Perhaps they also paid for Moyes' decision to deploy a lone striker. It handed the initiative to Spurs, who could have scored in the first half from two thumping Michael Dawson headers. Martyn pushed the first away, the second struck the midriff of Nuno Valente on the goal-line.

Spurs' main hope was from the composed trickery of 18-year-old Aaron Lennon. "He's so mature," said the head coach, Martin Jol, "it's scary." Lennon scared Valente but was not too well served by his team-mates.

Everton had their own moments.

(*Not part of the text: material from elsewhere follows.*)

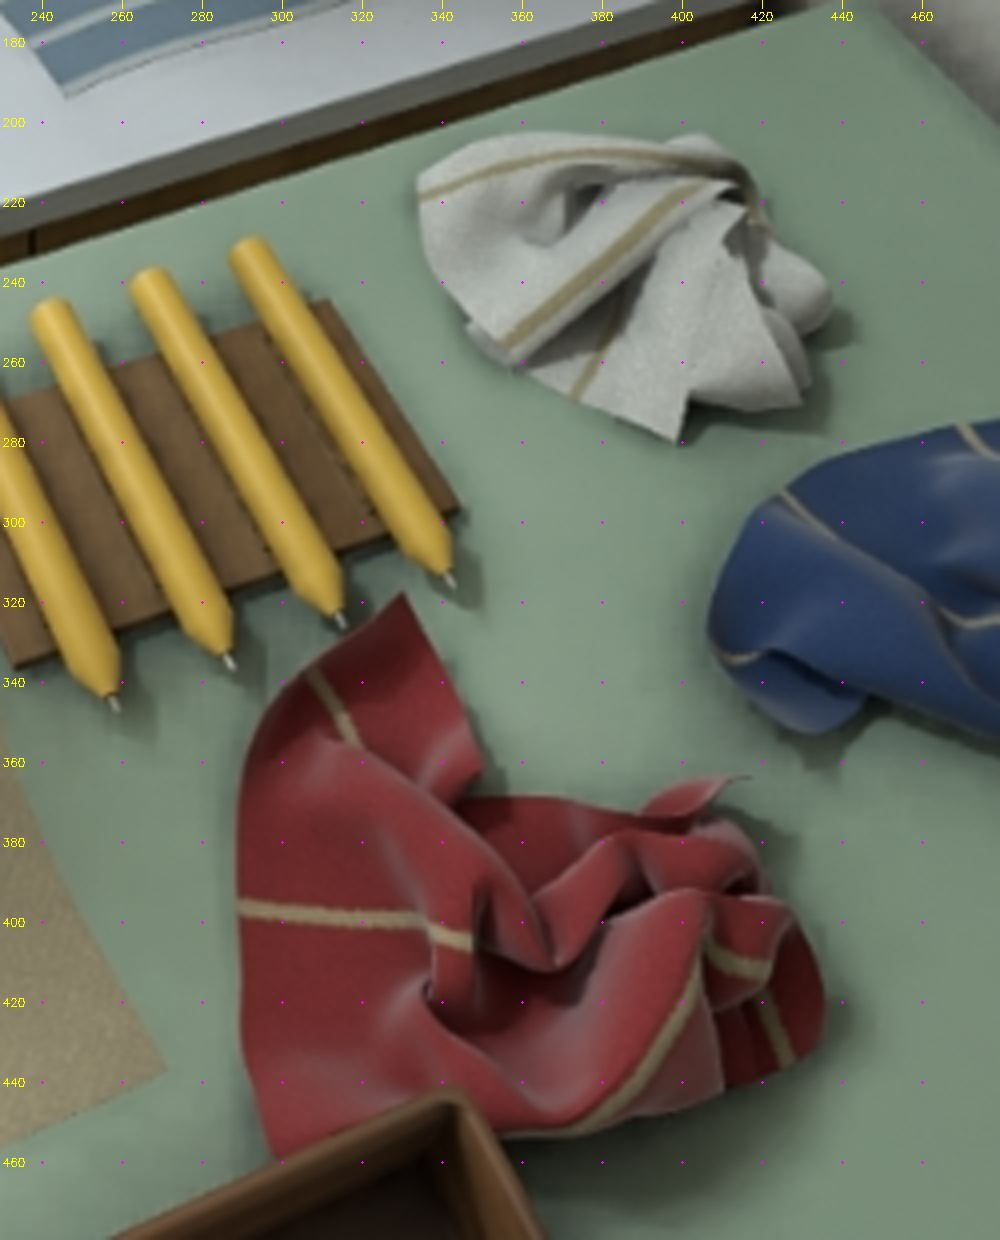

James McFadden evaded three half-hearted challenges and struck a fierce drive which Paul Robinson beat away while Jenas had to lunge and block a half-volley from Kevin Kilbane. But, in truth, it was disjointed. Neither side exerted enough control. Jol could blame that on youth, and the need for his side to blend. For Moyes it was far more critical. He says he has good players but they are not showing that at present.

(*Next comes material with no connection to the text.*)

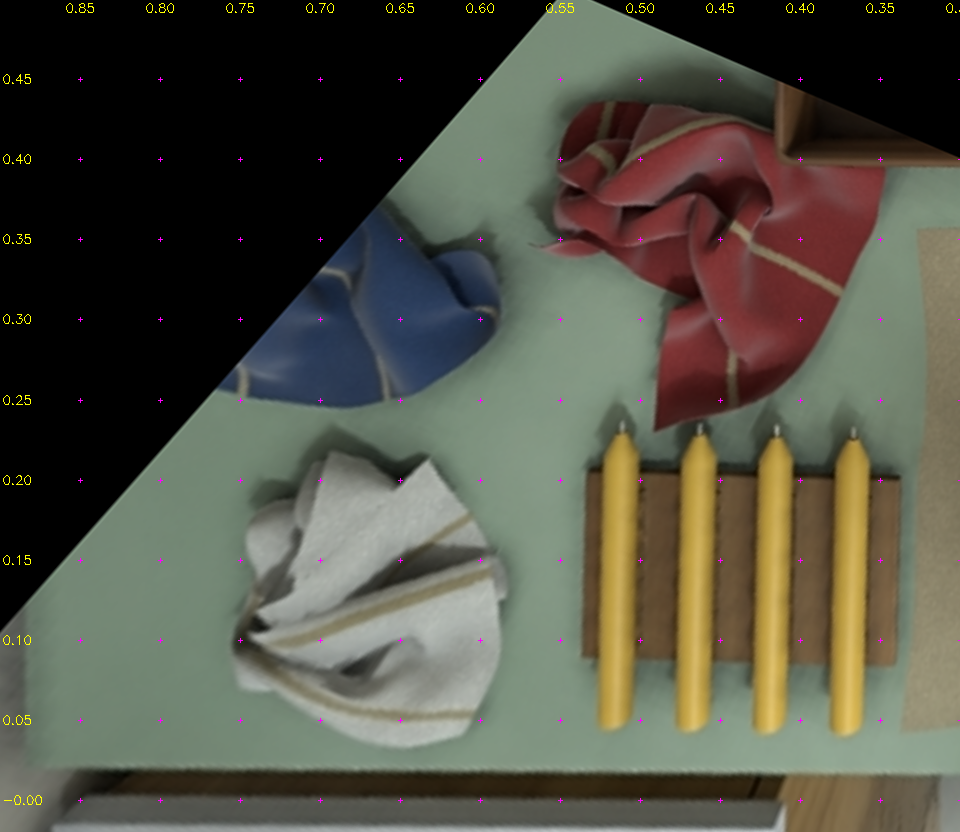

"I said before today that we start again," Moyes said, hoping to use the international break as a watershed. It failed. After Martyn blocked Jermain Defoe's angled shot, Yobo had his mad moment. One down, Everton pushed, only to be hit almost immediately with a second.

This time Mido headed on to Defoe who cut inside from the left and was given time to look up and float a centre for Jenas to head in his first goal since his £7m transfer from Newcastle United. It was only his second goal in a year and a half. "I think there will be a lot more coming from him because he's a big talent," said Jol contentedly. The Dutchman, who is nevertheless keen to temper expectation, has many in a team for whom Michael Carrick returned and Ledley King, a player Jol ranks as England's best central defender, was assured.

Moyes threw on Duncan Ferguson and he immediately forced a fine tip-over from Robinson. It could have made a difference with Moyes admitting that even a goal, never mind a point, could have lifted his players. They got neither.